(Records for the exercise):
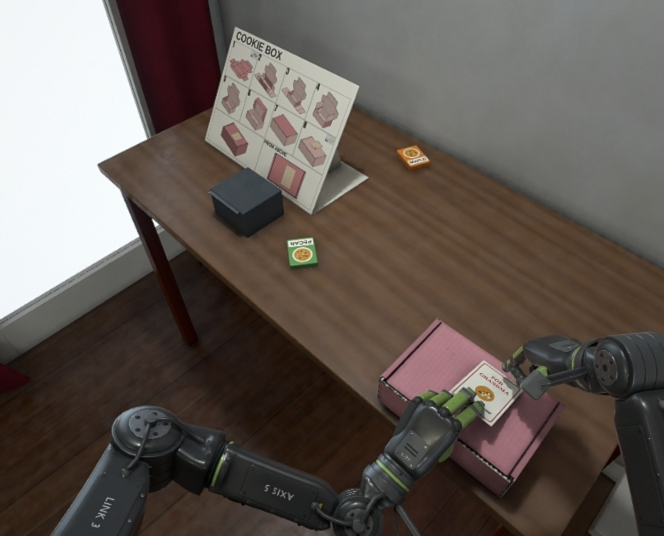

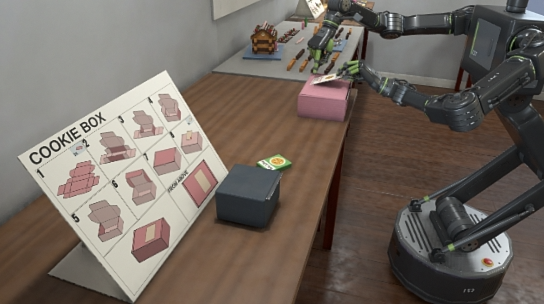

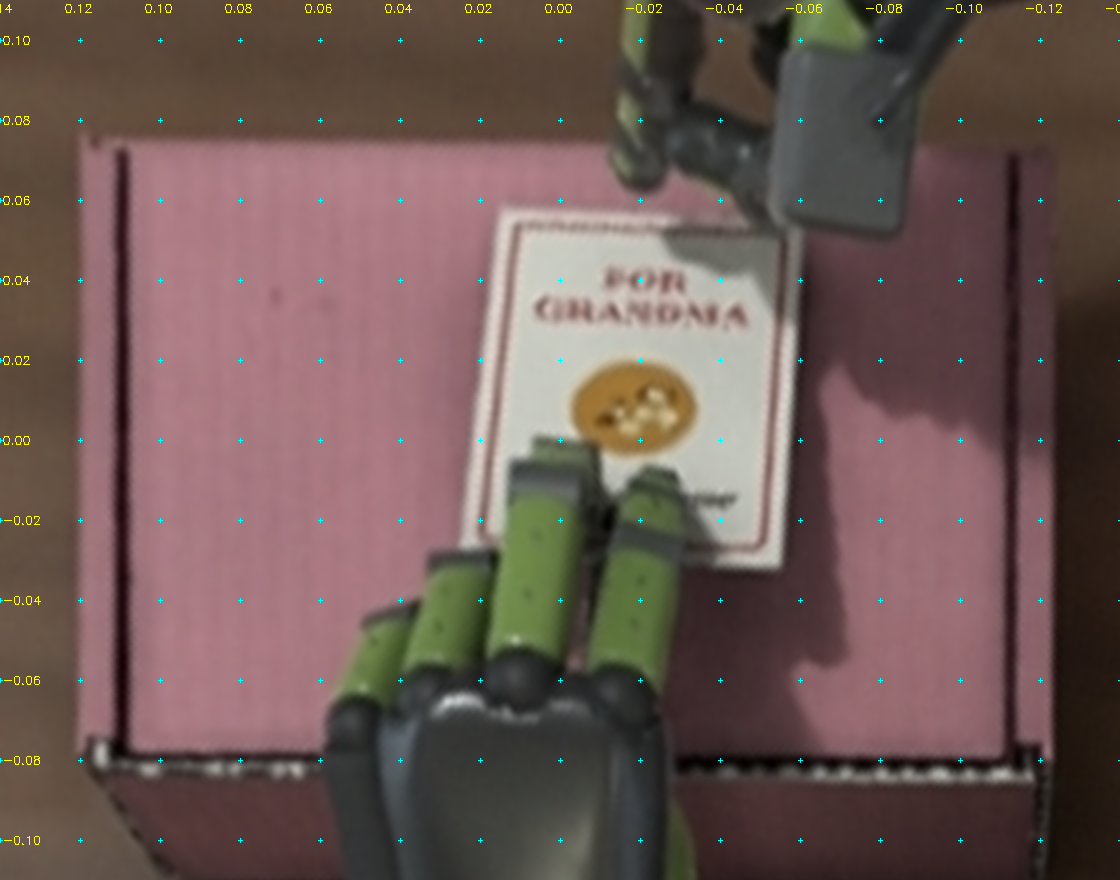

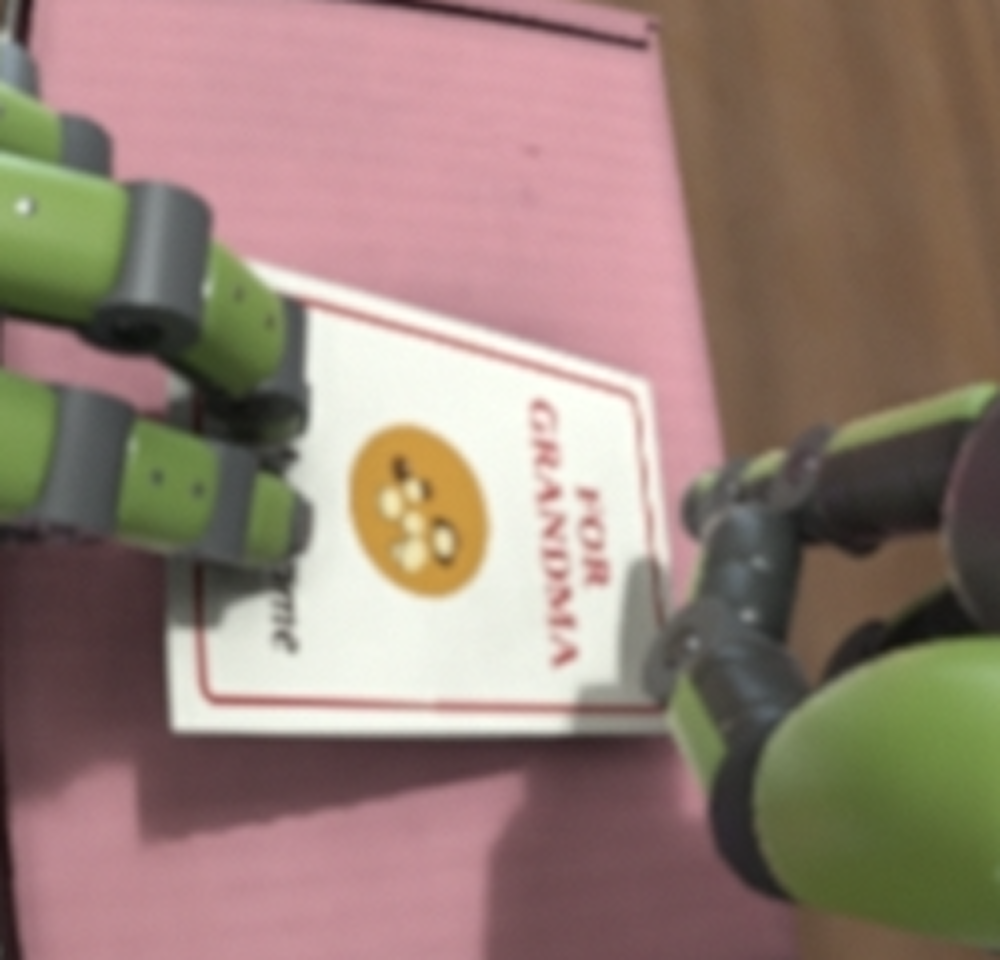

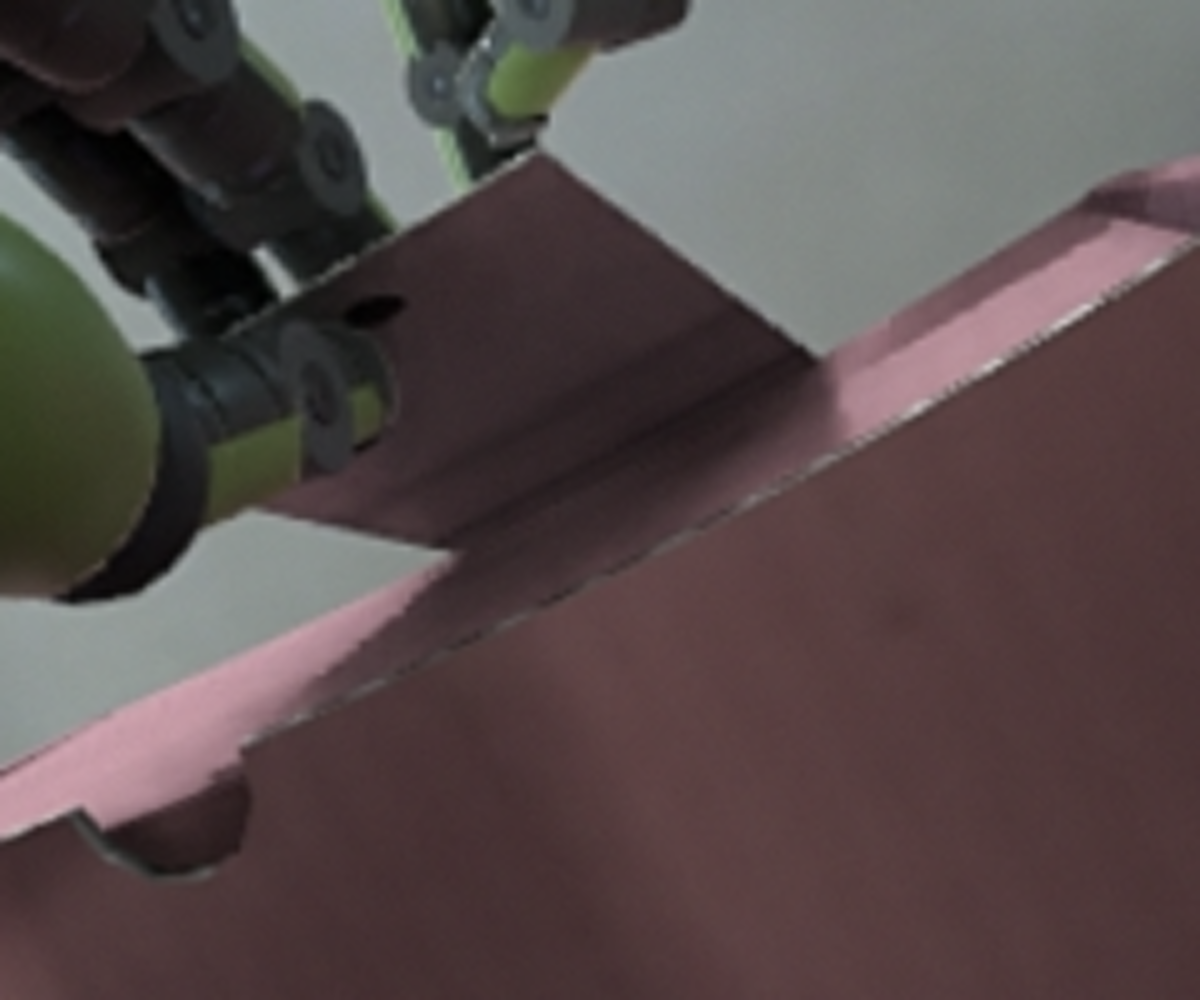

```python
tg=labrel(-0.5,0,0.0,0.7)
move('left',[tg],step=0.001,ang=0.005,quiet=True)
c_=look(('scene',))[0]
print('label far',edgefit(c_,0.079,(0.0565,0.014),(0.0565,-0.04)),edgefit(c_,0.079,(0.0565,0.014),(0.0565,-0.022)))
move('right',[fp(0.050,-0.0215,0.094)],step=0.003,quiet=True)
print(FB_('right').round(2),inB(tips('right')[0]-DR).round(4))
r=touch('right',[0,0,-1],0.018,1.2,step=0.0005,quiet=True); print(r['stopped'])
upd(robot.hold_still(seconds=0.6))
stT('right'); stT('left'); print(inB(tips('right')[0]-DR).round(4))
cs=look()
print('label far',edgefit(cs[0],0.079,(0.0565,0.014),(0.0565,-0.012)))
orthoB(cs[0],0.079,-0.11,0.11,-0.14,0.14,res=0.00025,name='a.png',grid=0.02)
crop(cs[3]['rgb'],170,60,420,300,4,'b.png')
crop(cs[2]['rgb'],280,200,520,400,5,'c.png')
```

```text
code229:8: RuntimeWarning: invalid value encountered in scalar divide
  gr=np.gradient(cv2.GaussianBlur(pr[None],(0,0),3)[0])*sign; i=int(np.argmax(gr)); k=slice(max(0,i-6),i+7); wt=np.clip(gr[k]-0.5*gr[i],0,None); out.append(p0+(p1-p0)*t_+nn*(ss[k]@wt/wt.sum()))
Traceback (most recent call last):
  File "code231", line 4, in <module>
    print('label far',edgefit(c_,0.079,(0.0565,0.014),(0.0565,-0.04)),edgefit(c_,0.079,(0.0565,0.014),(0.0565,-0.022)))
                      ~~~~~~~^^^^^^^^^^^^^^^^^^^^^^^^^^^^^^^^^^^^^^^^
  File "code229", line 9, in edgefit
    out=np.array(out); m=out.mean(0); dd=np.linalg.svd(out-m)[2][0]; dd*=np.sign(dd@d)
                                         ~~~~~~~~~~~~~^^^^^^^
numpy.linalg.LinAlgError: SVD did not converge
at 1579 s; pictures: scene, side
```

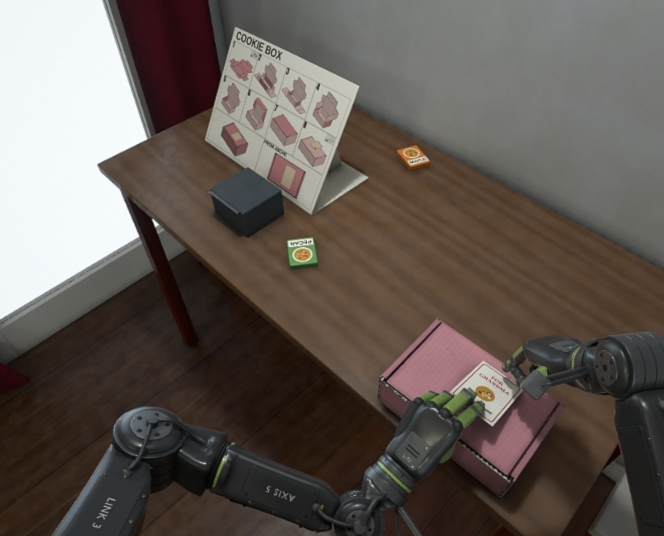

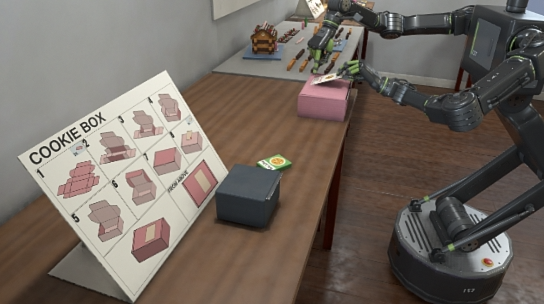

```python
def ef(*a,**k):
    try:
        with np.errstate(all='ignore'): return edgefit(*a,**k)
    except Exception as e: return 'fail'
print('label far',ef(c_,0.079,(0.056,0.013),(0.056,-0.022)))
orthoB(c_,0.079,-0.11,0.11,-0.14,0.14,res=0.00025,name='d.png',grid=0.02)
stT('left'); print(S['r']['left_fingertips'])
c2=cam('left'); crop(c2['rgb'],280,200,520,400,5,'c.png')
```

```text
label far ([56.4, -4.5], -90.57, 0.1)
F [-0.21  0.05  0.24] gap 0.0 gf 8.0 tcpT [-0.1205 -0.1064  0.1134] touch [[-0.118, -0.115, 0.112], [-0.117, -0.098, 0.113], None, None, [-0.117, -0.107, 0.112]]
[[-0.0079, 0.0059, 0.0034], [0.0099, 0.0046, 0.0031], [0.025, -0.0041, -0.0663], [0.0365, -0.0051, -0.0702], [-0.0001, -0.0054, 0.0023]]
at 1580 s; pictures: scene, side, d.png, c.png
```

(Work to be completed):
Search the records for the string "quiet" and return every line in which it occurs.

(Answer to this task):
move('left',[tg],step=0.001,ang=0.005,quiet=True)
move('right',[fp(0.050,-0.0215,0.094)],step=0.003,quiet=True)
r=touch('right',[0,0,-1],0.018,1.2,step=0.0005,quiet=True); print(r['stopped'])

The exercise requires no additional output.